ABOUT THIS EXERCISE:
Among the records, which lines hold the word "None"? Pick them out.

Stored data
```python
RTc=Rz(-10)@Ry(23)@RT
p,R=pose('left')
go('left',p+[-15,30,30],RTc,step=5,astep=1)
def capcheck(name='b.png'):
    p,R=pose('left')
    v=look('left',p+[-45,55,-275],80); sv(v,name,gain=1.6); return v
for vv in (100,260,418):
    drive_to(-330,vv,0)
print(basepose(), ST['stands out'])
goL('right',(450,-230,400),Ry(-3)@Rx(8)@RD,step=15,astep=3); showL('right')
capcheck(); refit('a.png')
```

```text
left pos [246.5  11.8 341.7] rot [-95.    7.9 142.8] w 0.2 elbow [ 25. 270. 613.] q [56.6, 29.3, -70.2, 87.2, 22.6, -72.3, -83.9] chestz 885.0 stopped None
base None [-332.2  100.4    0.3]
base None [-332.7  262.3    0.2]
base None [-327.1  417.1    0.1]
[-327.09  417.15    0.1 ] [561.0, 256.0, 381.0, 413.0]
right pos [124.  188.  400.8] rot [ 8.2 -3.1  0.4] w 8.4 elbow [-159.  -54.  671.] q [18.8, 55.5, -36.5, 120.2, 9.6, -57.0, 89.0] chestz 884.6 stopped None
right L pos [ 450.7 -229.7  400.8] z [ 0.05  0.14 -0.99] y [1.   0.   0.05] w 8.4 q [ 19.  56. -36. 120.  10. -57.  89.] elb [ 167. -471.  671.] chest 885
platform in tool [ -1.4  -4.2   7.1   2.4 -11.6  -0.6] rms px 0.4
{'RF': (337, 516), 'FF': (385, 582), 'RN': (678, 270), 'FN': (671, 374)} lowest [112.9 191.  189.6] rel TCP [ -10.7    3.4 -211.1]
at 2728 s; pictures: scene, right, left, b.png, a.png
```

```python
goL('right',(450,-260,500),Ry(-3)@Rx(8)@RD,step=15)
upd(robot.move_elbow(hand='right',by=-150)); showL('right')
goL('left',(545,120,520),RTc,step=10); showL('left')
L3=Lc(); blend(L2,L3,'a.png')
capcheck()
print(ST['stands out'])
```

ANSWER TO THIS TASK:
left pos [246.5  11.8 341.7] rot [-95.    7.9 142.8] w 0.2 elbow [ 25. 270. 613.] q [56.6, 29.3, -70.2, 87.2, 22.6, -72.3, -83.9] chestz 885.0 stopped None
base None [-332.2  100.4    0.3]
base None [-332.7  262.3    0.2]
base None [-327.1  417.1    0.1]
right pos [124.  188.  400.8] rot [ 8.2 -3.1  0.4] w 8.4 elbow [-159.  -54.  671.] q [18.8, 55.5, -36.5, 120.2, 9.6, -57.0, 89.0] chestz 884.6 stopped None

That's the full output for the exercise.